Presented by The Blackwood in collaboration with Toronto Dance Theatre
What are the embodied effects of climate catastrophe, destructive energy expenditure, ecologies of excess, and the brutalities of the racialized and gendered earth? How do we continue to persist on a planet that is so intimately bound up in injurious forms of interdependency? Can we imagine a future without reproducing the epistemic hierarchies and extractive economies of the past and present?[i] Can we think ourselves as planetary in ways that are not derived from a global imaginary still entrenched in a colonizing framework?[ii] What can we learn if we no longer take earthly bodies for granted? What forms and practices open up the possibility of a different aesthetics, regenerative ethics, and alternative politics of inhabiting and sharing the earth?[iii] How can we sensitize ourselves to energetic potentials, elemental intimacies, and planetary forces? Can we create collective energy to dismantle some of the capitalist dreams that are taking up so much energy in our lives?[iv]

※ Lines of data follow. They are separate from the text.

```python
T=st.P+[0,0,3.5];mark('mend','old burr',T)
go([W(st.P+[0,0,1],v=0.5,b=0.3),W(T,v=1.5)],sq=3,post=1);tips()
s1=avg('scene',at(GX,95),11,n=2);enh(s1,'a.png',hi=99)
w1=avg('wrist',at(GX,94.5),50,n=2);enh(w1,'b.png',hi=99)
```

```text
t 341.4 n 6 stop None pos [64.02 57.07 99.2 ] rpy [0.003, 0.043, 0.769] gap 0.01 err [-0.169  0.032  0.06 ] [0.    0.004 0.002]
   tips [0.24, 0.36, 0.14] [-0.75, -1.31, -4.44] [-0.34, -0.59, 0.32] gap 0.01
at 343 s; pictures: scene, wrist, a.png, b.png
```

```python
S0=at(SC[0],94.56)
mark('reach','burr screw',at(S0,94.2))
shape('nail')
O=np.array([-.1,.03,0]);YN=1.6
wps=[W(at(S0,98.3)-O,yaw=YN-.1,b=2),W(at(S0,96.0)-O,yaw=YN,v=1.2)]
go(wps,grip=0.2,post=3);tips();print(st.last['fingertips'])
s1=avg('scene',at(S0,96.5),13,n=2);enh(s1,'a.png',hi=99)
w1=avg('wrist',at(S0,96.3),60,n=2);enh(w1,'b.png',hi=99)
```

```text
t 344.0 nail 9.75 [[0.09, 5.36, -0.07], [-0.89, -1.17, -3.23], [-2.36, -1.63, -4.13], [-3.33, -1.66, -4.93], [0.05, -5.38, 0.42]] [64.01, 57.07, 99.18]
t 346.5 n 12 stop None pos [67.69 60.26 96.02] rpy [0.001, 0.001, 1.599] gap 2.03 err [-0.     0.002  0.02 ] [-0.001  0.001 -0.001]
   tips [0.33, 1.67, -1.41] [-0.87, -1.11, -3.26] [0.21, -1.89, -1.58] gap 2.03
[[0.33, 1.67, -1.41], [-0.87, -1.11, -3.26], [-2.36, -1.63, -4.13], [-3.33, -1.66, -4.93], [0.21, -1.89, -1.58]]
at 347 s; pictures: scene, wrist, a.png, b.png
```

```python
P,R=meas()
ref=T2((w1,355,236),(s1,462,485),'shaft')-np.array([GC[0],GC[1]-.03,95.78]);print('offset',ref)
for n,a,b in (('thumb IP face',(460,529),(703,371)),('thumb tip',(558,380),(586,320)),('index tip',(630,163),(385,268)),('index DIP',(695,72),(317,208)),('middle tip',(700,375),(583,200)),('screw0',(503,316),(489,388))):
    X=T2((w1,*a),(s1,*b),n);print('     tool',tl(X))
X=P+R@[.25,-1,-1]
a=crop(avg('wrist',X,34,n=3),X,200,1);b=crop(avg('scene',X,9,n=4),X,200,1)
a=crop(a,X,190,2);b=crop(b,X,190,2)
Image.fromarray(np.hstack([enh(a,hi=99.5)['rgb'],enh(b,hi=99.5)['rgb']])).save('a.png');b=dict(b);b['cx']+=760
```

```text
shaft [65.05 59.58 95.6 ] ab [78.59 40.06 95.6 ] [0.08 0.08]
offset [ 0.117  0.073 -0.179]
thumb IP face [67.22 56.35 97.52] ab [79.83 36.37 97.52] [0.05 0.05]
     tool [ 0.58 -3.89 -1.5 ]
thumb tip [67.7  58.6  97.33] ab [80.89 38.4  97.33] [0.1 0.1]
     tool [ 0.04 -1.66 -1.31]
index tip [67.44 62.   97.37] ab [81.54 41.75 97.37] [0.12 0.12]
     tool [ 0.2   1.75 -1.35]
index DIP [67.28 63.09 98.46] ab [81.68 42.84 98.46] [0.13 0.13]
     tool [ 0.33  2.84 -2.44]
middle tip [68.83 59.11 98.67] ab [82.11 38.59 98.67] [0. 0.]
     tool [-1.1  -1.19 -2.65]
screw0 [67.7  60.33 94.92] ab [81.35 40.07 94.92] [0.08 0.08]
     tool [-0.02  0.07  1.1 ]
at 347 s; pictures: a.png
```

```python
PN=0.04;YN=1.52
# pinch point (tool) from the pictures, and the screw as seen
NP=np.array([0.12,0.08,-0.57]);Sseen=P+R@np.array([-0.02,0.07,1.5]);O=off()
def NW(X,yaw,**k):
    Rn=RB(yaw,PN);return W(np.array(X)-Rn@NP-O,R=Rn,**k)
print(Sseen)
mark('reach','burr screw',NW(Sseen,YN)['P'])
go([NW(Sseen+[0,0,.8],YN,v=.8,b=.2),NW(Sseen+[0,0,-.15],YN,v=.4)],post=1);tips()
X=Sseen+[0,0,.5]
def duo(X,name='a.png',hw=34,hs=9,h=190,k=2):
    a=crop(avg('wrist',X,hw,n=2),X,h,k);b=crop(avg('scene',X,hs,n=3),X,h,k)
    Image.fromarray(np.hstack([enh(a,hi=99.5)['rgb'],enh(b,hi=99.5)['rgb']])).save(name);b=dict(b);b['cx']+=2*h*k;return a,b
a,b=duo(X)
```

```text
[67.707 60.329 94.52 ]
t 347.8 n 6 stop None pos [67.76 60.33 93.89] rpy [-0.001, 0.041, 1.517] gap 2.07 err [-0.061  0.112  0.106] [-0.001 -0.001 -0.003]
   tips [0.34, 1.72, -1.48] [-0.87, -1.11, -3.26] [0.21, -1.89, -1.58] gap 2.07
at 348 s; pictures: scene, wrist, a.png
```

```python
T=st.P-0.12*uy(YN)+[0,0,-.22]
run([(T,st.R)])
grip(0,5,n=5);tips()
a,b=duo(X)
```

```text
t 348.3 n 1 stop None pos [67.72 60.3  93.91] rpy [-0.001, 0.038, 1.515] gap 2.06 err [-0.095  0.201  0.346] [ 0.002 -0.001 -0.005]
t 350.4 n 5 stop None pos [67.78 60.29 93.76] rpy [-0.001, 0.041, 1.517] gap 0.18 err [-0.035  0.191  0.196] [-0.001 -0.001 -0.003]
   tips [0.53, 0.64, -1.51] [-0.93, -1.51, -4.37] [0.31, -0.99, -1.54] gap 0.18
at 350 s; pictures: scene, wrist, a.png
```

How can we attune ourselves to the world-to-come? Presented alongside three choreographic works premiering in Toronto in winter 2024—Weathering, FACE RIDER, and Odd-Sensual—the Attunement Sessions inquire into the profound aesthetic, environmental, geopolitical, philosophical, sexual, social, and technological questions necessary to approach difficult problems about how we live, think, act, build, sense, and move together towards an imperiled future.
Through artistic provocations, thought-experiments, and experiential exercises, the sessions foreground the necessity for deeper attunement to the processes of destruction and disaster making the world as we know it (accumulation, alienation, contamination, disembodiment, displacement, extinction, extraction, settlement…) and forms of composing and imagining the future we want to live in (affinities, edgings, interdependencies, proximities, solarities, wet dreams…).
Framed by a series of questions, the sessions bring together choreographed and improvised, intimate and planetary, descriptive and speculative approaches by participants from diverse disciplines and practices including art history, black studies, choreography, dance studies, decolonial environmental humanities, disconnection studies, feminist science & technology studies, Indigenous philosophy, intimacy coordination, poetry, queer and transgender studies, visual arts, and more.
[i] For a range of tactics and approaches see the Blackwood’s index of collective inquiries including How do we resist the cancellation of the future? at https://www.blackwoodgallery.ca/index.
[ii] This question will be addressed in the Future Pembroke Seminar, “Unwriting the Anthropocene: A Call to Experiment,” lead by Macarena Gómez-Barris at Brown University, 2024-2025. https://pembroke.brown.edu/pembroke-seminar/future.
[iii] See Macarena Gómez-Barris, The Extractive Zone: Social Ecologies and Decolonial Perspectives (Durham and London: Duke University Press, 2017); Alexis Pauline Gumbs, Undrowned: Feminist Lessons from Marine Mammals (Chico: AK Press, 2020); Katherine McKittrick, “Respite. Quiet. A House of Dreams,” CR: The New Centennial Review, Vol. 22(3), 2022 and Sylvia Wynter and Katherine McKittrick, “Unparalleled Catastrophe for Our Species? Or, to Give Humanness a Different Future: Conversations,” in Sylvia Wynter: On Being Human as Praxis, ed Katherine McKittrick (Durham: Duke University Press, 2015); Marina Roy, Queuejumping (Vancouver: Information Office, 2022); and Amanda Boetzkes’ forthcoming book Ecologicity, Vision and the Planetarity of Art and its related publications available at https://amandaboetzkes.com/about/ecologicity-vision-and-art-for-a-world-to-come/.
[iv] On queer-black-feminist dreaming of future worlds see “Collective Dreaming: An Interview with Alexis Pauline Gumbs and Almah LaVon,” in The Feminist Wire, August 10, 2015, https://thefeministwire.com/2015/08/collective-dreaming-an-interview-with-alexis-pauline-gumbs-and-almah-lavon/. On energies compelling planetary life, see Amanda Boetzkes “Cold Sun * Hot Planet: Solarity’s Aesthetic, Planetary Perspective,” in South Atlantic Quarterly, 120.1 (January 2021), edited by Darin Barney and Imre Szeman.